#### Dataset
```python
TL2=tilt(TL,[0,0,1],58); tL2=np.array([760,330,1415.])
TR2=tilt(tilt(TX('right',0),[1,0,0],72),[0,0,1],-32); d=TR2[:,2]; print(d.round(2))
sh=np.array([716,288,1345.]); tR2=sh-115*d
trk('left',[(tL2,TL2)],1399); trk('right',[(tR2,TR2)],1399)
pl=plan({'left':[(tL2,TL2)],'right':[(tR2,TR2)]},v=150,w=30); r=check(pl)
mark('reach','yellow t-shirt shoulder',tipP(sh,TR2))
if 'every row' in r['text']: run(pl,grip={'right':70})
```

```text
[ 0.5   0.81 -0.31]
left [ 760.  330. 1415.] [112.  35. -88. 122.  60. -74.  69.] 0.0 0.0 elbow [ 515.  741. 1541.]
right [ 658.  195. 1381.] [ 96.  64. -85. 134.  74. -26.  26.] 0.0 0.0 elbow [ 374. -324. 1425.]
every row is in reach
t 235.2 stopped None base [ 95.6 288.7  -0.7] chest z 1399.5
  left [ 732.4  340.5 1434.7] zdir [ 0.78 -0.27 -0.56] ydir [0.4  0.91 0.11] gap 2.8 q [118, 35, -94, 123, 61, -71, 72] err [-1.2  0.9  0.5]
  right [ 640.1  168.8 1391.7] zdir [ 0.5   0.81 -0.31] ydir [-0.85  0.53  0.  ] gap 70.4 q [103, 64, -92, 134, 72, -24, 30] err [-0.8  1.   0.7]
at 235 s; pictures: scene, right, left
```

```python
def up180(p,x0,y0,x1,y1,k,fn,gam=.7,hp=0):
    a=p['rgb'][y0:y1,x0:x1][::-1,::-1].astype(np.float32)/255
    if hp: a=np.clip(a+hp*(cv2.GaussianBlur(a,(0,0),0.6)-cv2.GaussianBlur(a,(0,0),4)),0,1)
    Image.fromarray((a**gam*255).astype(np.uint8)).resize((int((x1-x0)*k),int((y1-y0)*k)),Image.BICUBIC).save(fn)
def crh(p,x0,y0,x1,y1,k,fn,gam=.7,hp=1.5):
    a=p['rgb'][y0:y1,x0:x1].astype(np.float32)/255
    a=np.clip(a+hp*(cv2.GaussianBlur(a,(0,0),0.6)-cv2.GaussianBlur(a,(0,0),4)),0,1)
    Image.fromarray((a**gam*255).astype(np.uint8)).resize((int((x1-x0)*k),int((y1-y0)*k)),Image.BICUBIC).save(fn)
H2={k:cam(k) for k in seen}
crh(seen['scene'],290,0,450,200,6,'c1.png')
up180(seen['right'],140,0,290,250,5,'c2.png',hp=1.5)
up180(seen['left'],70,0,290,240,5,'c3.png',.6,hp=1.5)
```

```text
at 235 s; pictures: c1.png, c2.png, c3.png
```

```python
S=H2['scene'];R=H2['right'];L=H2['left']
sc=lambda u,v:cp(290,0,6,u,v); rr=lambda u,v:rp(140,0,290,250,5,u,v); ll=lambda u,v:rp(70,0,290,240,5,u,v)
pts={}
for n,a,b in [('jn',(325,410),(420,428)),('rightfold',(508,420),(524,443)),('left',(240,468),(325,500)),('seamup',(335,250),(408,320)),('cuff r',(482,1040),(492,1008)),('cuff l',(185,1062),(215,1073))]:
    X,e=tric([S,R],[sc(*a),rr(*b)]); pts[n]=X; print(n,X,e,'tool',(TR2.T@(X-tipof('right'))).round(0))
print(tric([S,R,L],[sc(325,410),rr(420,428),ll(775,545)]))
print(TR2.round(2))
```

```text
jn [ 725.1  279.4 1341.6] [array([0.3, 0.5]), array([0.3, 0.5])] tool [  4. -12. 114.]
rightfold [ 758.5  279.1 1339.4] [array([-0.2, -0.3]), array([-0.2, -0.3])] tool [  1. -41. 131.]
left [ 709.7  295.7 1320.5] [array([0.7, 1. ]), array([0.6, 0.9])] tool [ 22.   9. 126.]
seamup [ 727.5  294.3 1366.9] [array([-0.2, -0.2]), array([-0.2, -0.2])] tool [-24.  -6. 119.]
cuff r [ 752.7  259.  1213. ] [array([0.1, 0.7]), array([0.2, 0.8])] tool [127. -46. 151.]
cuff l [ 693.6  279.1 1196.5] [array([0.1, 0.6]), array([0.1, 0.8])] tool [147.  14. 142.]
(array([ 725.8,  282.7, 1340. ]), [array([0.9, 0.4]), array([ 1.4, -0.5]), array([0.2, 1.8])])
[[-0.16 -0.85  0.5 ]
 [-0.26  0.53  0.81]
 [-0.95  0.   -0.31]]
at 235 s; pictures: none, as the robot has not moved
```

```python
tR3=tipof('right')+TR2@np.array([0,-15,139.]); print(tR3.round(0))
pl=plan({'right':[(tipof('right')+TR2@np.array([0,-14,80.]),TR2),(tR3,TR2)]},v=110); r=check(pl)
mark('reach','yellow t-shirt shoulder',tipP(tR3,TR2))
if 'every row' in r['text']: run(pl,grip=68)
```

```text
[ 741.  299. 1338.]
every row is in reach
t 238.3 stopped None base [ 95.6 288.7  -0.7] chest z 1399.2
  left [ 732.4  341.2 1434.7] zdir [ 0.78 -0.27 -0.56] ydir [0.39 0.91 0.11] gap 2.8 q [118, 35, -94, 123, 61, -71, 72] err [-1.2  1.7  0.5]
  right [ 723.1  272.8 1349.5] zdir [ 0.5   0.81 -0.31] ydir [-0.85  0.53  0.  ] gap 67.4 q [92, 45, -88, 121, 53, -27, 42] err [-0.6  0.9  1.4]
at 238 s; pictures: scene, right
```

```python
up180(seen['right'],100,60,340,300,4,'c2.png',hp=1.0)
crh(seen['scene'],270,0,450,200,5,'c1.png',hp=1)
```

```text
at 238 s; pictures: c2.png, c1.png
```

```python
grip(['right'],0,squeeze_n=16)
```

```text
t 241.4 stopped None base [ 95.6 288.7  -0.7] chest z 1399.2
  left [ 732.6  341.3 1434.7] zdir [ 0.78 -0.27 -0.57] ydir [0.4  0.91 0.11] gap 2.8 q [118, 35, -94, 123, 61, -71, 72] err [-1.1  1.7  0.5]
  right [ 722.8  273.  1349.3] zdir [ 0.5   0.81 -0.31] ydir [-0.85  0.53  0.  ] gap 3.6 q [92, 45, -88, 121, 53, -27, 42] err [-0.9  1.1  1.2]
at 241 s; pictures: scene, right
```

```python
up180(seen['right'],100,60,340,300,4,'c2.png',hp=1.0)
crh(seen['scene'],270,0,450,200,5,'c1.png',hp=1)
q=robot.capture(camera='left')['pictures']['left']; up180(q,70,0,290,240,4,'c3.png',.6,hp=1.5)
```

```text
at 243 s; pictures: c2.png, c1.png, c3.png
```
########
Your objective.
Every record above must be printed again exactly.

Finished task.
```python
TL2=tilt(TL,[0,0,1],58); tL2=np.array([760,330,1415.])
TR2=tilt(tilt(TX('right',0),[1,0,0],72),[0,0,1],-32); d=TR2[:,2]; print(d.round(2))
sh=np.array([716,288,1345.]); tR2=sh-115*d
trk('left',[(tL2,TL2)],1399); trk('right',[(tR2,TR2)],1399)
pl=plan({'left':[(tL2,TL2)],'right':[(tR2,TR2)]},v=150,w=30); r=check(pl)
mark('reach','yellow t-shirt shoulder',tipP(sh,TR2))
if 'every row' in r['text']: run(pl,grip={'right':70})
```

```text
[ 0.5   0.81 -0.31]
left [ 760.  330. 1415.] [112.  35. -88. 122.  60. -74.  69.] 0.0 0.0 elbow [ 515.  741. 1541.]
right [ 658.  195. 1381.] [ 96.  64. -85. 134.  74. -26.  26.] 0.0 0.0 elbow [ 374. -324. 1425.]
every row is in reach
t 235.2 stopped None base [ 95.6 288.7  -0.7] chest z 1399.5
  left [ 732.4  340.5 1434.7] zdir [ 0.78 -0.27 -0.56] ydir [0.4  0.91 0.11] gap 2.8 q [118, 35, -94, 123, 61, -71, 72] err [-1.2  0.9  0.5]
  right [ 640.1  168.8 1391.7] zdir [ 0.5   0.81 -0.31] ydir [-0.85  0.53  0.  ] gap 70.4 q [103, 64, -92, 134, 72, -24, 30] err [-0.8  1.   0.7]
at 235 s; pictures: scene, right, left
```

```python
def up180(p,x0,y0,x1,y1,k,fn,gam=.7,hp=0):
    a=p['rgb'][y0:y1,x0:x1][::-1,::-1].astype(np.float32)/255
    if hp: a=np.clip(a+hp*(cv2.GaussianBlur(a,(0,0),0.6)-cv2.GaussianBlur(a,(0,0),4)),0,1)
    Image.fromarray((a**gam*255).astype(np.uint8)).resize((int((x1-x0)*k),int((y1-y0)*k)),Image.BICUBIC).save(fn)
def crh(p,x0,y0,x1,y1,k,fn,gam=.7,hp=1.5):
    a=p['rgb'][y0:y1,x0:x1].astype(np.float32)/255
    a=np.clip(a+hp*(cv2.GaussianBlur(a,(0,0),0.6)-cv2.GaussianBlur(a,(0,0),4)),0,1)
    Image.fromarray((a**gam*255).astype(np.uint8)).resize((int((x1-x0)*k),int((y1-y0)*k)),Image.BICUBIC).save(fn)
H2={k:cam(k) for k in seen}
crh(seen['scene'],290,0,450,200,6,'c1.png')
up180(seen['right'],140,0,290,250,5,'c2.png',hp=1.5)
up180(seen['left'],70,0,290,240,5,'c3.png',.6,hp=1.5)
```

```text
at 235 s; pictures: c1.png, c2.png, c3.png
```

```python
S=H2['scene'];R=H2['right'];L=H2['left']
sc=lambda u,v:cp(290,0,6,u,v); rr=lambda u,v:rp(140,0,290,250,5,u,v); ll=lambda u,v:rp(70,0,290,240,5,u,v)
pts={}
for n,a,b in [('jn',(325,410),(420,428)),('rightfold',(508,420),(524,443)),('left',(240,468),(325,500)),('seamup',(335,250),(408,320)),('cuff r',(482,1040),(492,1008)),('cuff l',(185,1062),(215,1073))]:
    X,e=tric([S,R],[sc(*a),rr(*b)]); pts[n]=X; print(n,X,e,'tool',(TR2.T@(X-tipof('right'))).round(0))
print(tric([S,R,L],[sc(325,410),rr(420,428),ll(775,545)]))
print(TR2.round(2))
```

```text
jn [ 725.1  279.4 1341.6] [array([0.3, 0.5]), array([0.3, 0.5])] tool [  4. -12. 114.]
rightfold [ 758.5  279.1 1339.4] [array([-0.2, -0.3]), array([-0.2, -0.3])] tool [  1. -41. 131.]
left [ 709.7  295.7 1320.5] [array([0.7, 1. ]), array([0.6, 0.9])] tool [ 22.   9. 126.]
seamup [ 727.5  294.3 1366.9] [array([-0.2, -0.2]), array([-0.2, -0.2])] tool [-24.  -6. 119.]
cuff r [ 752.7  259.  1213. ] [array([0.1, 0.7]), array([0.2, 0.8])] tool [127. -46. 151.]
cuff l [ 693.6  279.1 1196.5] [array([0.1, 0.6]), array([0.1, 0.8])] tool [147.  14. 142.]
(array([ 725.8,  282.7, 1340. ]), [array([0.9, 0.4]), array([ 1.4, -0.5]), array([0.2, 1.8])])
[[-0.16 -0.85  0.5 ]
 [-0.26  0.53  0.81]
 [-0.95  0.   -0.31]]
at 235 s; pictures: none, as the robot has not moved
```

```python
tR3=tipof('right')+TR2@np.array([0,-15,139.]); print(tR3.round(0))
pl=plan({'right':[(tipof('right')+TR2@np.array([0,-14,80.]),TR2),(tR3,TR2)]},v=110); r=check(pl)
mark('reach','yellow t-shirt shoulder',tipP(tR3,TR2))
if 'every row' in r['text']: run(pl,grip=68)
```

```text
[ 741.  299. 1338.]
every row is in reach
t 238.3 stopped None base [ 95.6 288.7  -0.7] chest z 1399.2
  left [ 732.4  341.2 1434.7] zdir [ 0.78 -0.27 -0.56] ydir [0.39 0.91 0.11] gap 2.8 q [118, 35, -94, 123, 61, -71, 72] err [-1.2  1.7  0.5]
  right [ 723.1  272.8 1349.5] zdir [ 0.5   0.81 -0.31] ydir [-0.85  0.53  0.  ] gap 67.4 q [92, 45, -88, 121, 53, -27, 42] err [-0.6  0.9  1.4]
at 238 s; pictures: scene, right
```

```python
up180(seen['right'],100,60,340,300,4,'c2.png',hp=1.0)
crh(seen['scene'],270,0,450,200,5,'c1.png',hp=1)
```

```text
at 238 s; pictures: c2.png, c1.png
```

```python
grip(['right'],0,squeeze_n=16)
```

```text
t 241.4 stopped None base [ 95.6 288.7  -0.7] chest z 1399.2
  left [ 732.6  341.3 1434.7] zdir [ 0.78 -0.27 -0.57] ydir [0.4  0.91 0.11] gap 2.8 q [118, 35, -94, 123, 61, -71, 72] err [-1.1  1.7  0.5]
  right [ 722.8  273.  1349.3] zdir [ 0.5   0.81 -0.31] ydir [-0.85  0.53  0.  ] gap 3.6 q [92, 45, -88, 121, 53, -27, 42] err [-0.9  1.1  1.2]
at 241 s; pictures: scene, right
```

```python
up180(seen['right'],100,60,340,300,4,'c2.png',hp=1.0)
crh(seen['scene'],270,0,450,200,5,'c1.png',hp=1)
q=robot.capture(camera='left')['pictures']['left']; up180(q,70,0,290,240,4,'c3.png',.6,hp=1.5)
```

```text
at 243 s; pictures: c2.png, c1.png, c3.png
```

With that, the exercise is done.